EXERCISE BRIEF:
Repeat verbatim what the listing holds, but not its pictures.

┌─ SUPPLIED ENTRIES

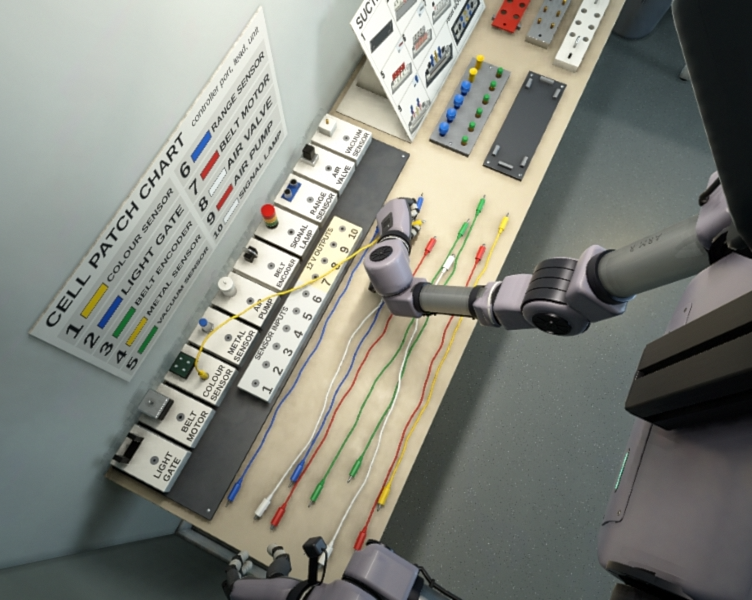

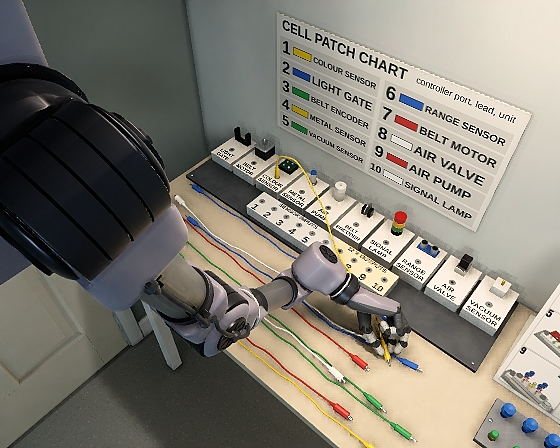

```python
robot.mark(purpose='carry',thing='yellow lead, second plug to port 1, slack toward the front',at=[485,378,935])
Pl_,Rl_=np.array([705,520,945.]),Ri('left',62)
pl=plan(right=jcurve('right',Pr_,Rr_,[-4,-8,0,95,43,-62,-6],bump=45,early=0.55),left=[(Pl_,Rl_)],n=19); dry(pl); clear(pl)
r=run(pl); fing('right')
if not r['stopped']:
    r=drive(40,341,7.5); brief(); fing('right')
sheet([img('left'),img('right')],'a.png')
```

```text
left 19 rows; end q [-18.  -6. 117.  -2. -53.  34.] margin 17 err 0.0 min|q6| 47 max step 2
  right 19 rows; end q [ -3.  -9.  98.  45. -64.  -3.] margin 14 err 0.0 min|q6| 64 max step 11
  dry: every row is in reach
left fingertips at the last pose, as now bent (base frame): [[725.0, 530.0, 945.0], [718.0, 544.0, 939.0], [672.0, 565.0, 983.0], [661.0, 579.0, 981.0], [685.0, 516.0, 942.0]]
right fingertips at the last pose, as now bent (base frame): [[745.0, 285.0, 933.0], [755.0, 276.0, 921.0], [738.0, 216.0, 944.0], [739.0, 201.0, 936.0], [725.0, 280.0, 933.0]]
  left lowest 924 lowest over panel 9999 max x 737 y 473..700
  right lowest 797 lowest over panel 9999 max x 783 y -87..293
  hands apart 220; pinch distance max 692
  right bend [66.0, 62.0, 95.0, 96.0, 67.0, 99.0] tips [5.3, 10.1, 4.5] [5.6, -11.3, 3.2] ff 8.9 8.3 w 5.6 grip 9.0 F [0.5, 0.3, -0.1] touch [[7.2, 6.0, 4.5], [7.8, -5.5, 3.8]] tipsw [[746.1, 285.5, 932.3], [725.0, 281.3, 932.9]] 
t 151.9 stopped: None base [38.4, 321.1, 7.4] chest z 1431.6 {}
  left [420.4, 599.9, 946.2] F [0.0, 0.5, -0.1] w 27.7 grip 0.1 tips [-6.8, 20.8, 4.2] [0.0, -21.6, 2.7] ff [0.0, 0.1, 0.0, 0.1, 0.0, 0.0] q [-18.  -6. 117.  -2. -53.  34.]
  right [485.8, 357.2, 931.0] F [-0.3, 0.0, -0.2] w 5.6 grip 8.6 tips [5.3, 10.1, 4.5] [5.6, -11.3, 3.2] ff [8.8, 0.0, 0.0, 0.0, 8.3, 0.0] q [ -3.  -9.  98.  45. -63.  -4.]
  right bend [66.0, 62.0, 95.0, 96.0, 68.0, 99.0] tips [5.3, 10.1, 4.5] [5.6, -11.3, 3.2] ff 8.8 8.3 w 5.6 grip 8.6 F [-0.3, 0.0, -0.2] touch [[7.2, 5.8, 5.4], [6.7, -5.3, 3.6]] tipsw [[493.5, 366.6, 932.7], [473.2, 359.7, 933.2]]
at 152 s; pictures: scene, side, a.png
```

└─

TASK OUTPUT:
```python
robot.mark(purpose='carry',thing='yellow lead, second plug to port 1, slack toward the front',at=[485,378,935])
Pl_,Rl_=np.array([705,520,945.]),Ri('left',62)
pl=plan(right=jcurve('right',Pr_,Rr_,[-4,-8,0,95,43,-62,-6],bump=45,early=0.55),left=[(Pl_,Rl_)],n=19); dry(pl); clear(pl)
r=run(pl); fing('right')
if not r['stopped']:
    r=drive(40,341,7.5); brief(); fing('right')
sheet([img('left'),img('right')],'a.png')
```

```text
left 19 rows; end q [-18.  -6. 117.  -2. -53.  34.] margin 17 err 0.0 min|q6| 47 max step 2
  right 19 rows; end q [ -3.  -9.  98.  45. -64.  -3.] margin 14 err 0.0 min|q6| 64 max step 11
  dry: every row is in reach
left fingertips at the last pose, as now bent (base frame): [[725.0, 530.0, 945.0], [718.0, 544.0, 939.0], [672.0, 565.0, 983.0], [661.0, 579.0, 981.0], [685.0, 516.0, 942.0]]
right fingertips at the last pose, as now bent (base frame): [[745.0, 285.0, 933.0], [755.0, 276.0, 921.0], [738.0, 216.0, 944.0], [739.0, 201.0, 936.0], [725.0, 280.0, 933.0]]
  left lowest 924 lowest over panel 9999 max x 737 y 473..700
  right lowest 797 lowest over panel 9999 max x 783 y -87..293
  hands apart 220; pinch distance max 692
  right bend [66.0, 62.0, 95.0, 96.0, 67.0, 99.0] tips [5.3, 10.1, 4.5] [5.6, -11.3, 3.2] ff 8.9 8.3 w 5.6 grip 9.0 F [0.5, 0.3, -0.1] touch [[7.2, 6.0, 4.5], [7.8, -5.5, 3.8]] tipsw [[746.1, 285.5, 932.3], [725.0, 281.3, 932.9]] 
t 151.9 stopped: None base [38.4, 321.1, 7.4] chest z 1431.6 {}
  left [420.4, 599.9, 946.2] F [0.0, 0.5, -0.1] w 27.7 grip 0.1 tips [-6.8, 20.8, 4.2] [0.0, -21.6, 2.7] ff [0.0, 0.1, 0.0, 0.1, 0.0, 0.0] q [-18.  -6. 117.  -2. -53.  34.]
  right [485.8, 357.2, 931.0] F [-0.3, 0.0, -0.2] w 5.6 grip 8.6 tips [5.3, 10.1, 4.5] [5.6, -11.3, 3.2] ff [8.8, 0.0, 0.0, 0.0, 8.3, 0.0] q [ -3.  -9.  98.  45. -63.  -4.]
  right bend [66.0, 62.0, 95.0, 96.0, 68.0, 99.0] tips [5.3, 10.1, 4.5] [5.6, -11.3, 3.2] ff 8.8 8.3 w 5.6 grip 8.6 F [-0.3, 0.0, -0.2] touch [[7.2, 5.8, 5.4], [6.7, -5.3, 3.6]] tipsw [[493.5, 366.6, 932.7], [473.2, 359.7, 933.2]]
at 152 s; pictures: scene, side, a.png
```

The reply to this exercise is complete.